Im ersten Workshop des Lehrgangs lernen wir die Mitarbeiter:innen von Asyl in Not und ihre Arbeit kennen. Wir steigen außerdem ins Thema ein und erfahren, was die Arbeit von Asyl in Not von Sozialarbeit unterscheidet. Wir widmen uns auch der Frage, wie wir als Linke, mit dem “Drang zu Helfen” umgehen und was eine solidarische Praxis für uns und in unserem Alltag bedeutet. 

WANN: Samstag, 2. Oktober 2021
WO: tbh (jedenfalls in Wien)

Asylverfahren zu betreuen ist eine große Verantwortung, für die es Wissen und Übung braucht. Gleichzeitig ist diese Art der Solidarität ein wichtiger Beitrag zu antirassistischer Praxis und wie Asyl in Not zeigt durchaus erfolgreich.

Deshalb gehört zu diesem Schwerpunkt:

  • die Teilnahme an den Beratungen von Asyl in Not – pro Person 1x im Monat, montags von 10:00-12:00 Uhr
  • die wöchentliche Teilnahme an den Besprechungen -mittwochs von  10:00-12:00 Uhr 
  • los geht`s am Montag, 4. Oktober

Du bist dir unsicher, ob sich der Schwerpunkt bei dir zeitlich ausgeht? Melde dich trotzdem an und komm zum Workshop am 2. Oktober ODER schreib eine Email und wir treffen uns gern mit dir um gemeinsam Möglichkeiten zu besprechen.

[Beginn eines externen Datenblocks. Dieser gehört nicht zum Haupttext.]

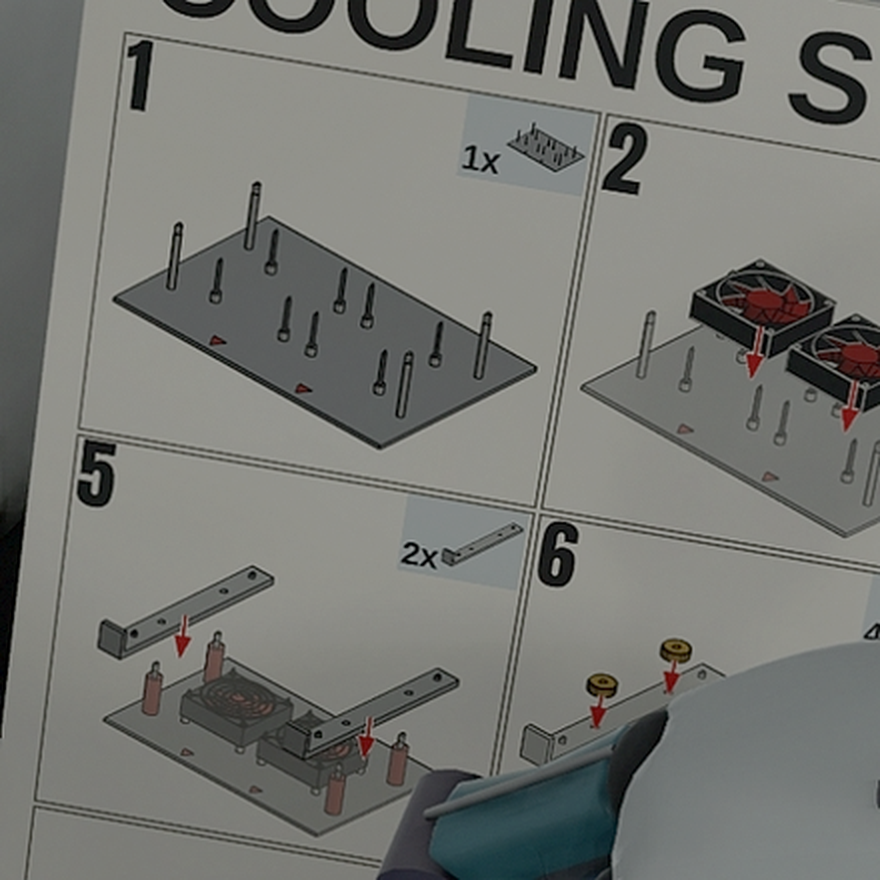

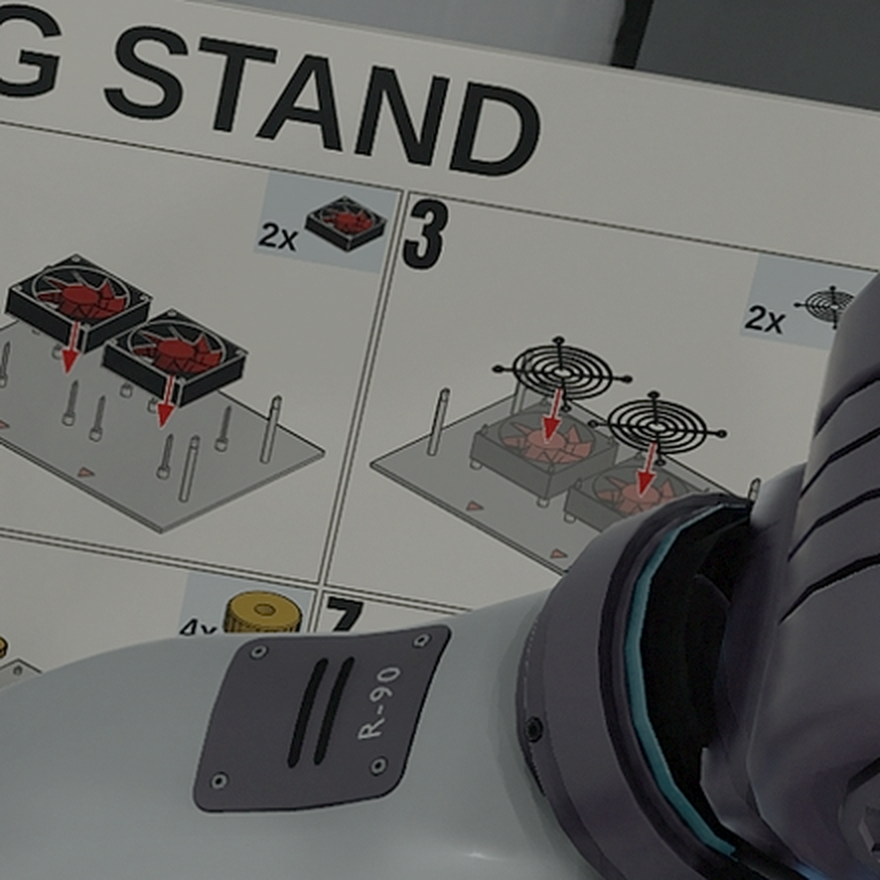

Beim ersten Seminarwochenende lernen wir die inhaltlichen Grundpfeiler rund um Asyl in Österreich kennen. Wie ist das Asylverfahren aufgebaut? Was sind die Abläufe? Welche Instanzen gibt es und welche Anträge werden wann gestellt? Und was unterscheidet Asyl eigentlich von subsidiärem Schutz?

Dabei werden wir nicht einfach berieselt sondern arbeiten mit Fallbeispielen – also realen oder für`s Lernen erfundenen Biografien – und verfassen schon selbst erste Schriftsätze.

WANN – Samstag, 30. & Sonntag, 31. Oktober 2021
WO – tbh (jedenfalls in Wien)

Bei diesem Workshop lernen wir, welche Quellen herangezogen werden können um einen Schriftsatz zu verfassen. Wir lernen zu erkennen, welche inhaltlichen Punkte relevant sind und worauf wir unsere Argumentationen stützen können. 

WANN: Mittwoch, 17. November, 2021, 10:00-12:00 Uhr 
WO – tbh (jedenfalls in Wien)

Oder: Wie verfasse ich eine Beschwerde?

An diesem Wochenende geht es um einen der wichtigsten Punkte der Arbeit von Asyl in Not und in unserem Schwerpunkt: Der Umgang mit unterschiedlichen Rechtsmitteln. Wir bekommen eine Einführung darin, welche Rechtsmittel uns zur Verfügung stehen und wie zu entscheiden ist, welches davon angewandt wird. Wir verfassen dabei selbst Schriftsätze, besprechen sie durch und feedbacken uns gegenseitig.

WANN: Samstag, 27. und Sonntag, 28. November 2021
WO: tbh (jedenfalls in Wien)
 

Bis Anfang Februar haben wir im Lehrgang schon viel gelernt. Gemeinsam wollen wir an diesem Wochenende noch einmal die wichtigen Inhalte wiederholen und offene Fragen klären. Außerdem geht es im Februar nun  in die Praxis. Das heißt: Je nach Interesse wird im Anschluss an einem Projekt gearbeitet. Am Seminarwochenende planen wir daher, welche Projekte wir angehen wollen. 

WANN: Samstag, 5. & Sonntag, 6. Februar 2022
WO: tbh (jedenfalls in Wien)

ÜBER ASYL IN NOT

“Asyl in Not ist eine unabhängige Menschenrechts-NGO, die geflüchteten Menschen unvoreingenommene rechtliche Beratung und Vertretung im Asylverfahren bietet. Unsere politische Expertise und die Fähigkeit zur Analyse macht unsere juristische Arbeit erfolgreich. Wir verstehen uns nicht bloß als karitative Organisation, sondern wir nutzen die rechtliche Hilfe für Einzelne als unser Werkzeug um auf die Wahrung der Menschenrechte zu pochen.”